A declaração surge em resposta a notícias recentes que sugeriam uma necessidade urgente de capital para o BRB. A instituição esclareceu que qualquer medida para recomposição de capital será avaliada somente após a conclusão das auditorias independentes e das análises conduzidas pelo Banco Central, afastando a ideia de aportes imediatos.
O Ministério da Fazenda também se manifestou, negando que o ministro Fernando Haddad tenha discutido com o governo do Distrito Federal ou com a diretoria do BRB a necessidade de um aporte de capital urgente, sob o risco de intervenção. O esclarecimento veio após reportagens indicarem que o ministro teria pressionado por prazos para um possível socorro financeiro ao banco estatal.
O BRB informou que os valores de eventuais prejuízos ainda estão sob apuração por meio de auditoria independente e pelo Banco Central. Por essa razão, o balanço financeiro referente ao terceiro trimestre ainda não foi divulgado, e não há dados públicos atualizados sobre a situação financeira da instituição. O banco assegura que todas as operações relacionadas ao caso estão sendo objeto de investigação forense, com acompanhamento das autoridades competentes, e que suas operações seguem normais, classificando quaisquer números não oficiais como especulativos.

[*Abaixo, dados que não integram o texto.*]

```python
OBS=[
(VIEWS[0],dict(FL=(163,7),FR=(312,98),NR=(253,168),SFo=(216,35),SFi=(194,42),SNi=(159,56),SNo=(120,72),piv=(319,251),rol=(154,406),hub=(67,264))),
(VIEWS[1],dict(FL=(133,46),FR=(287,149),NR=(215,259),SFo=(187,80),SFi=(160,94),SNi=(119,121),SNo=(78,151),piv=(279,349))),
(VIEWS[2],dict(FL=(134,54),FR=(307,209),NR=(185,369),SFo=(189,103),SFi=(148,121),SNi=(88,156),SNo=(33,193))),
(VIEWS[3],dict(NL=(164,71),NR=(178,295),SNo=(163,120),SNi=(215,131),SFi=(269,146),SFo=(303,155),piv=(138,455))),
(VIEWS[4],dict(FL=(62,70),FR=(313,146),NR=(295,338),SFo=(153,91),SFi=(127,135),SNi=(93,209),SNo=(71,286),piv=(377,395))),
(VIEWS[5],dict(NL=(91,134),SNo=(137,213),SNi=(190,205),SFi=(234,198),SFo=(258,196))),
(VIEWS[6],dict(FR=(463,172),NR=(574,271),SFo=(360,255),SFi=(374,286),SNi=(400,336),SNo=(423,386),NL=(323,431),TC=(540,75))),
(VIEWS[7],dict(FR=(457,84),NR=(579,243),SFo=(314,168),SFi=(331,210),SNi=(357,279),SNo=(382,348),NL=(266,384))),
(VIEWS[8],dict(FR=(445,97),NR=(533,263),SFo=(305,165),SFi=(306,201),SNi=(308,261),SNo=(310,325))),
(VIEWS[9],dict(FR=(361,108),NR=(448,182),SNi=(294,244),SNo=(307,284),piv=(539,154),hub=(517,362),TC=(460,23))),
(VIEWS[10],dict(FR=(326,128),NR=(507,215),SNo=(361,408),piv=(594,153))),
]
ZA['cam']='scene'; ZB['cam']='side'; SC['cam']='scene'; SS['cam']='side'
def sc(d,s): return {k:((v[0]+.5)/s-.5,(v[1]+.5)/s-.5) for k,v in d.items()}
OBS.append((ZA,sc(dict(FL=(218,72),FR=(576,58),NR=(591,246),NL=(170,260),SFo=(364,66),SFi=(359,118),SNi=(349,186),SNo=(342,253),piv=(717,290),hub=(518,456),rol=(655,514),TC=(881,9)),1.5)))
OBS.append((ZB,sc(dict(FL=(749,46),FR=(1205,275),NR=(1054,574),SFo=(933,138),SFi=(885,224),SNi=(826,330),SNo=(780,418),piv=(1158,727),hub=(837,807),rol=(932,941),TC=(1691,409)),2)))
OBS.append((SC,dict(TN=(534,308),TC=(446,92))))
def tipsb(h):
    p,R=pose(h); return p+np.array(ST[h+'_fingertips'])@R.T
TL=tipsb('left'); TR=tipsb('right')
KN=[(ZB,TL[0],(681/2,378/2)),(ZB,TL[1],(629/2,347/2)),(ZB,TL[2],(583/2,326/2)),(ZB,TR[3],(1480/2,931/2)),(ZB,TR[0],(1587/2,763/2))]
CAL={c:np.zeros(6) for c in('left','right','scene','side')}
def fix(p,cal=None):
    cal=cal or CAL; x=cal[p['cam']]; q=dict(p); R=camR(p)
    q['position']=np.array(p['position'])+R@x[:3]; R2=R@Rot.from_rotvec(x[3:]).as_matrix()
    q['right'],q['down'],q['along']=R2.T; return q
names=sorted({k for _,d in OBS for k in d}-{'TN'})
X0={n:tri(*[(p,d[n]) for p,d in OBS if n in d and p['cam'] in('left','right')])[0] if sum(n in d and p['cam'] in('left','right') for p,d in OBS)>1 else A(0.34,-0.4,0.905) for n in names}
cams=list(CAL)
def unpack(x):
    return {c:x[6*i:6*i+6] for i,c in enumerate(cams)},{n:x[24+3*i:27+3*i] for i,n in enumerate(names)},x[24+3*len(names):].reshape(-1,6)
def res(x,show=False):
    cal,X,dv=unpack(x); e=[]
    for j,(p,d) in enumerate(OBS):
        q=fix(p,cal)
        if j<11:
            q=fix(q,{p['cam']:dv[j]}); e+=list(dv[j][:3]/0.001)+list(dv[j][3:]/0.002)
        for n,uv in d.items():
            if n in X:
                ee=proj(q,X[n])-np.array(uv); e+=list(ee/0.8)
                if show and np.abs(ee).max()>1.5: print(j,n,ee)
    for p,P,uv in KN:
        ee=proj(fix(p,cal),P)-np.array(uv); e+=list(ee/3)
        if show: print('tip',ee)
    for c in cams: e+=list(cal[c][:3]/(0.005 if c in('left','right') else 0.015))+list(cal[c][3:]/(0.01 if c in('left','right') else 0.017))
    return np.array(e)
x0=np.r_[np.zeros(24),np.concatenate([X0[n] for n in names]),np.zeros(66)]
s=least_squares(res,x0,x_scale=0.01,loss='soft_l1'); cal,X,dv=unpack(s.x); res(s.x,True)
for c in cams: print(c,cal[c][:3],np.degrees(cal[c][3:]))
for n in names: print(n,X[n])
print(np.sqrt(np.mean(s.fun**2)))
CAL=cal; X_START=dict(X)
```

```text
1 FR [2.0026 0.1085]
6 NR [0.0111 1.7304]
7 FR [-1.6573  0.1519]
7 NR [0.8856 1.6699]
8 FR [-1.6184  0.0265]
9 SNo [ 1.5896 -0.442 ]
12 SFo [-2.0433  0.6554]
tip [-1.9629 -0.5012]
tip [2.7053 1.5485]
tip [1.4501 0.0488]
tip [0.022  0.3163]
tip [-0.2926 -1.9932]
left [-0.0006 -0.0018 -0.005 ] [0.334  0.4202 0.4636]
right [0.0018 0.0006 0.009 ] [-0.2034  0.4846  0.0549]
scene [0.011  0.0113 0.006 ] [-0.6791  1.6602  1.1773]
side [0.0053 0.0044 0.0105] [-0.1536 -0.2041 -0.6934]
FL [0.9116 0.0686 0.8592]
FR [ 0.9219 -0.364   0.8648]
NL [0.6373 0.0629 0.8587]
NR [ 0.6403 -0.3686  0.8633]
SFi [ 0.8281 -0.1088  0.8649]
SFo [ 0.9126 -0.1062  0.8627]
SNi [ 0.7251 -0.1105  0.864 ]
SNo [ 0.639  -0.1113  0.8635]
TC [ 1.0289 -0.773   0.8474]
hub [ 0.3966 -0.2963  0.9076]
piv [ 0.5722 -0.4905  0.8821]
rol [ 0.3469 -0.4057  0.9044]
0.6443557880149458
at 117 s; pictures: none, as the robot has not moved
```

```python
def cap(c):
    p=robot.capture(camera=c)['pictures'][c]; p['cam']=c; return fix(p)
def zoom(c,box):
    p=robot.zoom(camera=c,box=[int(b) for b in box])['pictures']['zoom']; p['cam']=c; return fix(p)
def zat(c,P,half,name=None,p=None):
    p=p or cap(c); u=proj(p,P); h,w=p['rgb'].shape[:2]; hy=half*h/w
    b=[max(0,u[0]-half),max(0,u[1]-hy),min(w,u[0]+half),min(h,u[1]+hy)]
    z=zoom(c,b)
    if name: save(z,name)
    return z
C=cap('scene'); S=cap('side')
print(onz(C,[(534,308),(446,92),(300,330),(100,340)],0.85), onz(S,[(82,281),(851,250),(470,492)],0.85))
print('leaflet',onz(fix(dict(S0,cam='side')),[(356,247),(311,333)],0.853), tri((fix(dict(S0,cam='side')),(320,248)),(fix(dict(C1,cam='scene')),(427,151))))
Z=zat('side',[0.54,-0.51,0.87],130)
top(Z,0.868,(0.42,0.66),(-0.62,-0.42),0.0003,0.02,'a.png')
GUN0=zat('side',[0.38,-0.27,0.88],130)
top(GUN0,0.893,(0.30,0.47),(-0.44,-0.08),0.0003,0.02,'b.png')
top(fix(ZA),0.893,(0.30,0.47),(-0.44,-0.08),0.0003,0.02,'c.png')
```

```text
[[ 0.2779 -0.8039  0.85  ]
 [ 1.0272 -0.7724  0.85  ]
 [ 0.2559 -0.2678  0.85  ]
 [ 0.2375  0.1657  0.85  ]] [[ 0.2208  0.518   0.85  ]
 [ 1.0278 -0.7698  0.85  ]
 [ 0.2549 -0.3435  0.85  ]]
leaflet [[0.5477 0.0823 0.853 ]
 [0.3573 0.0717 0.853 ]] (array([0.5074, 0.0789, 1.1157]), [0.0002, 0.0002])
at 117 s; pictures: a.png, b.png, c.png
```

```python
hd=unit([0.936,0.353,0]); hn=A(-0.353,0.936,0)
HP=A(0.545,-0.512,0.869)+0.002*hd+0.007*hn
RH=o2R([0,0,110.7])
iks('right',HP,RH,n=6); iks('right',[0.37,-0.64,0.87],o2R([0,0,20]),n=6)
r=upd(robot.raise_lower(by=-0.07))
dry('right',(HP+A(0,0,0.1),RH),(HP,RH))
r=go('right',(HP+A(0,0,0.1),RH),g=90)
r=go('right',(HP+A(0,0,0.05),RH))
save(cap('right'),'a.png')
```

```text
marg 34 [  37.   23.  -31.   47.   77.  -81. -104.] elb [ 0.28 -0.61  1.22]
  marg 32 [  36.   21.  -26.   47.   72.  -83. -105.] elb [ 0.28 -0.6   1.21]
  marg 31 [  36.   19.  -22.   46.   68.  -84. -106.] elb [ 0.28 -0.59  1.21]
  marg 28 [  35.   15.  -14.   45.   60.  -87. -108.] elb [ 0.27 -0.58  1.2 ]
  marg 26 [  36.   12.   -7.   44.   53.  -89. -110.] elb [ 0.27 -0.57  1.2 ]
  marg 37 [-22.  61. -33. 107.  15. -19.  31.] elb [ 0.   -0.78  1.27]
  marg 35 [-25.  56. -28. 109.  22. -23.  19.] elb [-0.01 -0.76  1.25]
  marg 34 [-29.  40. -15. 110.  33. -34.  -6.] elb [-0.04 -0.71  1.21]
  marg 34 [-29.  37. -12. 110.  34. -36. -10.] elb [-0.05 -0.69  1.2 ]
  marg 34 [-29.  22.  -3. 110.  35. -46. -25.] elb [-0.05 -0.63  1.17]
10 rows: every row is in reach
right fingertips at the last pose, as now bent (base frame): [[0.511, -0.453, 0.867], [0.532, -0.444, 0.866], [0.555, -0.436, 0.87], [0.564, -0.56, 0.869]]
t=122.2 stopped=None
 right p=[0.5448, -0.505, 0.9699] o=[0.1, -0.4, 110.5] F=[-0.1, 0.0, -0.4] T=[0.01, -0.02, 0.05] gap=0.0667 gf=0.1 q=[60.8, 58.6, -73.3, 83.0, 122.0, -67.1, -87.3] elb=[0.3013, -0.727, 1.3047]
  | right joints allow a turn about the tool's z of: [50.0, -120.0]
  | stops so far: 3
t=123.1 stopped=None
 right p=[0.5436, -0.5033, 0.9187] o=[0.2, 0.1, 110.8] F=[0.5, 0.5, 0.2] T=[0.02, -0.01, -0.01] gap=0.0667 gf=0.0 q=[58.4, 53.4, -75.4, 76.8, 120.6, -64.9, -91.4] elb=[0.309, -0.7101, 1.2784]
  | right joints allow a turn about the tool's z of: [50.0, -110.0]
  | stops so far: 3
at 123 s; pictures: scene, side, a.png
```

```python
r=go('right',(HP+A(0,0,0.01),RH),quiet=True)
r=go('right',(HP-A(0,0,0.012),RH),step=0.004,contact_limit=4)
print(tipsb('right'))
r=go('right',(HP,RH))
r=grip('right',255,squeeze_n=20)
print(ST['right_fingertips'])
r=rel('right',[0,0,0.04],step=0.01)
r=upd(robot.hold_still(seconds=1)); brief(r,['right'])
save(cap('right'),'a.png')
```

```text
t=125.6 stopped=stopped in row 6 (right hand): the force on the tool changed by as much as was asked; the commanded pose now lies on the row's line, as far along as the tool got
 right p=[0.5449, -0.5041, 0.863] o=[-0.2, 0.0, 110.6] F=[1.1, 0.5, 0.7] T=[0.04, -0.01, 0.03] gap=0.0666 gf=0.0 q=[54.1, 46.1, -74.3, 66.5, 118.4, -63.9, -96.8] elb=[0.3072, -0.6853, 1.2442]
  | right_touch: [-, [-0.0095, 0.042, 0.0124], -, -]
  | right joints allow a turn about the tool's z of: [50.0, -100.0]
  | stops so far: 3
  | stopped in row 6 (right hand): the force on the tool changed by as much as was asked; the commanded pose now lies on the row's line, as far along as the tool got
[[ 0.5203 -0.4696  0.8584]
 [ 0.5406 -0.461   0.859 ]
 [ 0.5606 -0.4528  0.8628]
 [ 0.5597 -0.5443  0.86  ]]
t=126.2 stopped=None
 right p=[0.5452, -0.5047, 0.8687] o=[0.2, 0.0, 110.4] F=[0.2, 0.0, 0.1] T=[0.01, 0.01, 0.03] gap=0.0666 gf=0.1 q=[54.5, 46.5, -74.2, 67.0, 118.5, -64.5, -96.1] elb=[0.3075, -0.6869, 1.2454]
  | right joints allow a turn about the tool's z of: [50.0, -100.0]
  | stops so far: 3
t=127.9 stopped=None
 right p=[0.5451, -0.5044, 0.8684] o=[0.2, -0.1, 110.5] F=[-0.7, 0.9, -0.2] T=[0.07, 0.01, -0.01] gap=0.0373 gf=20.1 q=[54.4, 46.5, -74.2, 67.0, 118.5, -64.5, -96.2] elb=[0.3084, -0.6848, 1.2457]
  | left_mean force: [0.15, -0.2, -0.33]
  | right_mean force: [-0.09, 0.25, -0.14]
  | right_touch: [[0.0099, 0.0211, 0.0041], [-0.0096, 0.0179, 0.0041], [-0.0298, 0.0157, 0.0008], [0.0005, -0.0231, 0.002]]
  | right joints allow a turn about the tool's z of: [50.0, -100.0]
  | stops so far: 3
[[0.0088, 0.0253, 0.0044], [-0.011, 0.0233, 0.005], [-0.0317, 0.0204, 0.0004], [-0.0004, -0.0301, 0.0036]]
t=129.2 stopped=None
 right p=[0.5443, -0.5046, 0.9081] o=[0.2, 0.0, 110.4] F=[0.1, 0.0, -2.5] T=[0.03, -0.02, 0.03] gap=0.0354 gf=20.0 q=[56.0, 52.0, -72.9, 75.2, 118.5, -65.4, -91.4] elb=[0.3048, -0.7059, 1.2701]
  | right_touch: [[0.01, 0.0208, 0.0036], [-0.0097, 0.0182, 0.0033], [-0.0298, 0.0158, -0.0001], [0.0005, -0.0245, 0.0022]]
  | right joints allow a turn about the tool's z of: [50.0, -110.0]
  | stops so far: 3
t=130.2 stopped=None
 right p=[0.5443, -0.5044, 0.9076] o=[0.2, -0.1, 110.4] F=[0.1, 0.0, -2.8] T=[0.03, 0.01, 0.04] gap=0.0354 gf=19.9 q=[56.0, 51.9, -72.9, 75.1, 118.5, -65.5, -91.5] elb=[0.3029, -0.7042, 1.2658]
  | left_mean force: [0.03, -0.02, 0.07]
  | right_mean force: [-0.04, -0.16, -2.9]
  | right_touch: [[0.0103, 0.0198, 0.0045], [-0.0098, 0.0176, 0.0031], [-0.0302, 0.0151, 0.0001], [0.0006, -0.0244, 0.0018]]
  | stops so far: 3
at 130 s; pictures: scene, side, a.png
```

A crise do Banco Master, que é alvo de investigações por supostas fraudes em carteiras de crédito, impactou diretamente o BRB. Informações do Banco Central indicam que o banco estatal adquiriu R$ 12,2 bilhões em carteiras que posteriormente foram consideradas fraudulentas e estão em processo de avaliação. Adicionalmente, o BRB teria injetado mais de R$ 5 bilhões no Master através de outras operações, como a compra de cotas de fundos de investimento. A gestão atual do banco está trabalhando para dimensionar o impacto dessas operações realizadas ao longo de 2024 e 2025.
As operações com o Master levaram o BRB a descumprir temporariamente limites prudenciais exigidos pelo Banco Central, ficando desenquadrado por pelo menos dois meses. Como resultado, o BC determinou a limitação de novas aquisições de ativos financeiros e a elaboração de um plano de solução em seis meses. Apesar deste cenário, o BRB reitera que não recebeu qualquer determinação formal do Banco Central para um aporte imediato de capital.